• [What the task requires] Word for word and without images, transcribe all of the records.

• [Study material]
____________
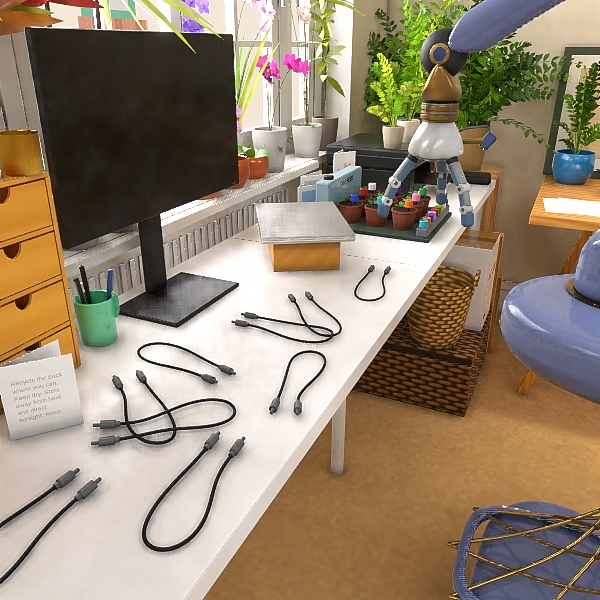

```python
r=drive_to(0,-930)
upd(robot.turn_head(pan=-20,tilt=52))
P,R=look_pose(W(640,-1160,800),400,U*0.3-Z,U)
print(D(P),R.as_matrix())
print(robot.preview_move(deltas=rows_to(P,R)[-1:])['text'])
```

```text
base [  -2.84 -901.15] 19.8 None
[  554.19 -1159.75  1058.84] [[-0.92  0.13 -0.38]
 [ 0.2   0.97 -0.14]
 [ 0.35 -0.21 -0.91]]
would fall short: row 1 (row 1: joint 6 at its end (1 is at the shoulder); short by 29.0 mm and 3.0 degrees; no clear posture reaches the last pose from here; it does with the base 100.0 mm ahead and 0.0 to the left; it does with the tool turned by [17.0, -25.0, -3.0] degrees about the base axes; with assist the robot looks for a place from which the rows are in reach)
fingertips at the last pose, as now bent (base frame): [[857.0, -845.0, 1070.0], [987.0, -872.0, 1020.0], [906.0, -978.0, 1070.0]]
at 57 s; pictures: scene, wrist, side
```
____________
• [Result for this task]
```python
r=drive_to(0,-930)
upd(robot.turn_head(pan=-20,tilt=52))
P,R=look_pose(W(640,-1160,800),400,U*0.3-Z,U)
print(D(P),R.as_matrix())
print(robot.preview_move(deltas=rows_to(P,R)[-1:])['text'])
```

```text
base [  -2.84 -901.15] 19.8 None
[  554.19 -1159.75  1058.84] [[-0.92  0.13 -0.38]
 [ 0.2   0.97 -0.14]
 [ 0.35 -0.21 -0.91]]
would fall short: row 1 (row 1: joint 6 at its end (1 is at the shoulder); short by 29.0 mm and 3.0 degrees; no clear posture reaches the last pose from here; it does with the base 100.0 mm ahead and 0.0 to the left; it does with the tool turned by [17.0, -25.0, -3.0] degrees about the base axes; with assist the robot looks for a place from which the rows are in reach)
fingertips at the last pose, as now bent (base frame): [[857.0, -845.0, 1070.0], [987.0, -872.0, 1020.0], [906.0, -978.0, 1070.0]]
at 57 s; pictures: scene, wrist, side
```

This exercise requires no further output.